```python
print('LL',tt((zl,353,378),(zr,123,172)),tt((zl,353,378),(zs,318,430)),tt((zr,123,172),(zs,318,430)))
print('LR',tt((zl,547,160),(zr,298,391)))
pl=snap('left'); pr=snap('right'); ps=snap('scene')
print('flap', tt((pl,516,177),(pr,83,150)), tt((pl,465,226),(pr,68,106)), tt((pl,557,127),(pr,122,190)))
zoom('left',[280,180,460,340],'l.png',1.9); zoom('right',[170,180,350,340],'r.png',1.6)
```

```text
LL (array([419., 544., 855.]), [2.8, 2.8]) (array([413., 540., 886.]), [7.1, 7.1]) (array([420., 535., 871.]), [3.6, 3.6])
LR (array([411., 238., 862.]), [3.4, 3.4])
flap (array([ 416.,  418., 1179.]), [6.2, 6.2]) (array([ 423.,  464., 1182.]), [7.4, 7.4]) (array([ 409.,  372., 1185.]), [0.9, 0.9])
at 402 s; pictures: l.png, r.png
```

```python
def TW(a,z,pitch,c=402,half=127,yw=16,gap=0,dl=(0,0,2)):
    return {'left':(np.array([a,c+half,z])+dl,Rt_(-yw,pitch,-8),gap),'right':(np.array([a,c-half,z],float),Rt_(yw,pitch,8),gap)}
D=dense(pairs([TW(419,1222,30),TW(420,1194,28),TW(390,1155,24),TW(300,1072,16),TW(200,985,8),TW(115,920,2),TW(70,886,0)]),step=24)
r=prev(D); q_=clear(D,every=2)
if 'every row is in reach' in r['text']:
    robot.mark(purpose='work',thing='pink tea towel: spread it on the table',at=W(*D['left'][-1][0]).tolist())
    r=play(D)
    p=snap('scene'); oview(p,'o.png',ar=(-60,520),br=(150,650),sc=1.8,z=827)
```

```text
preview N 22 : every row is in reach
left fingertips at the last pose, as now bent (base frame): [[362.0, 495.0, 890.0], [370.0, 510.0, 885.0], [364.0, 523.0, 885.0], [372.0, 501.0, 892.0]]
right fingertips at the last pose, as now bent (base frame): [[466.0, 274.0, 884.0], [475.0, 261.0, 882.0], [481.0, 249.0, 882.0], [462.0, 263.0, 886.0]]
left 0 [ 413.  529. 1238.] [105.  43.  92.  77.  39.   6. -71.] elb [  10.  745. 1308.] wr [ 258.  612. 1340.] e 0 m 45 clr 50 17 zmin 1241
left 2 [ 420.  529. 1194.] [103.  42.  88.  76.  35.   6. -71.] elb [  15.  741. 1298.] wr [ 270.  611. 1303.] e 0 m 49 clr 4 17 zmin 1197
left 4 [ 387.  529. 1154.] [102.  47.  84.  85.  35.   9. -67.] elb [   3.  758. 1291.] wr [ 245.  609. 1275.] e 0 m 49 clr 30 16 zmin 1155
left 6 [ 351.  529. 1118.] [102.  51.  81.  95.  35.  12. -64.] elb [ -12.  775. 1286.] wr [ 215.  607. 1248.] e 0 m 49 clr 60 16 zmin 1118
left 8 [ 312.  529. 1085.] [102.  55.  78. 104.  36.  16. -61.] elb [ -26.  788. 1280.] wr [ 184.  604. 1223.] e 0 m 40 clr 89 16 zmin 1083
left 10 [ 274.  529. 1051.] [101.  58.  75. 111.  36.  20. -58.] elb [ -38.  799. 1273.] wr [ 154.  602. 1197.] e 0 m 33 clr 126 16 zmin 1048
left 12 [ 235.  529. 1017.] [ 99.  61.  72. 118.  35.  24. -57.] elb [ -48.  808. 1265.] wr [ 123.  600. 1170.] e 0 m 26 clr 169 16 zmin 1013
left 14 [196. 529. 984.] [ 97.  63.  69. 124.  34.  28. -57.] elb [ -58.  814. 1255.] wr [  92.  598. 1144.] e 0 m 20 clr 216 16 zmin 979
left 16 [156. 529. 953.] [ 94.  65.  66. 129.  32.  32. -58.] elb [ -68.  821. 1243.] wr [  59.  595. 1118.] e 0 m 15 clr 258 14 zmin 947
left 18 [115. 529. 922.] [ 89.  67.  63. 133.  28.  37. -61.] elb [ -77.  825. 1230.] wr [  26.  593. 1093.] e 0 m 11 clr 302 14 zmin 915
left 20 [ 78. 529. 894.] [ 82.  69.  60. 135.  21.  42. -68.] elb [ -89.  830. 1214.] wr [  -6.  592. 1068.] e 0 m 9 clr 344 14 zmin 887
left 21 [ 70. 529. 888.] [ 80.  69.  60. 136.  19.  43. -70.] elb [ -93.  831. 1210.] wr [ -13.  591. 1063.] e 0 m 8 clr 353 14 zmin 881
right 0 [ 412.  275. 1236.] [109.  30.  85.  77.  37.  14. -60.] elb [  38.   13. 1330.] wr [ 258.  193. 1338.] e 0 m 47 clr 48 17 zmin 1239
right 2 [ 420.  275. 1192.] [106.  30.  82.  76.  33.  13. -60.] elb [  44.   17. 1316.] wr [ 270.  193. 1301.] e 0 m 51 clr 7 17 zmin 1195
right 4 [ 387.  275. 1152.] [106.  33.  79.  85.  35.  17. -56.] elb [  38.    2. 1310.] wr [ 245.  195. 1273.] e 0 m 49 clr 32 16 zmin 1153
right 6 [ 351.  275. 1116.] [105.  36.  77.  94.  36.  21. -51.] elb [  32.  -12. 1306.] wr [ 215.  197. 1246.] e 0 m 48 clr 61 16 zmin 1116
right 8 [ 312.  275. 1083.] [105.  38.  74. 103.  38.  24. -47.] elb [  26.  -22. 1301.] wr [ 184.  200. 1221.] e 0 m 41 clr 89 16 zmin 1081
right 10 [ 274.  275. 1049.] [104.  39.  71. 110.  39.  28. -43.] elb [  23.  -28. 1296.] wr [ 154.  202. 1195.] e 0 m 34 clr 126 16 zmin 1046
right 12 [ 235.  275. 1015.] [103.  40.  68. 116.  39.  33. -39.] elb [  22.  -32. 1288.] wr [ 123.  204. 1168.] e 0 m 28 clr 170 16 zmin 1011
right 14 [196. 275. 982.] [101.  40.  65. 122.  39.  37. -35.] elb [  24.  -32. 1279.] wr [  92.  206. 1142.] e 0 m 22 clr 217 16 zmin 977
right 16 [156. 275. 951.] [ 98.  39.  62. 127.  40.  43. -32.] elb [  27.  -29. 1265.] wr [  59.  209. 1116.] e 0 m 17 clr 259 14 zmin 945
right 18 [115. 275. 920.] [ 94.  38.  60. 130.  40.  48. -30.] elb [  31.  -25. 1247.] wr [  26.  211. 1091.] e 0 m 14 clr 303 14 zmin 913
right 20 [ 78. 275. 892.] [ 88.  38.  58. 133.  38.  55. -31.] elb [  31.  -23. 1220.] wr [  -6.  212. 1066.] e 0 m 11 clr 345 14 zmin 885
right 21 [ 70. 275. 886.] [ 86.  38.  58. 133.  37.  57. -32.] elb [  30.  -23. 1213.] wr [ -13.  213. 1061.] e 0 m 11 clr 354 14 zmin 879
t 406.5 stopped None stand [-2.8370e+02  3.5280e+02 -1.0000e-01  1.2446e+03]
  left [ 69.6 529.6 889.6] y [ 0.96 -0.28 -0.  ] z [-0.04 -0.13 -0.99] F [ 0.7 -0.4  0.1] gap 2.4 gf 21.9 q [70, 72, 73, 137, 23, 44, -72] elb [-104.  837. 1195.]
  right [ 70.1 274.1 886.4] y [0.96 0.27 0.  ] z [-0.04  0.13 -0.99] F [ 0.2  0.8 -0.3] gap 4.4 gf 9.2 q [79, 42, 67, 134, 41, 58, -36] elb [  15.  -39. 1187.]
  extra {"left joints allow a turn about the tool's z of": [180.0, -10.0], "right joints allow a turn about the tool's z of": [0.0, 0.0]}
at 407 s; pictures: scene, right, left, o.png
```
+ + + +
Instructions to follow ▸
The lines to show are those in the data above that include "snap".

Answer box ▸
pl=snap('left'); pr=snap('right'); ps=snap('scene')
    p=snap('scene'); oview(p,'o.png',ar=(-60,520),br=(150,650),sc=1.8,z=827)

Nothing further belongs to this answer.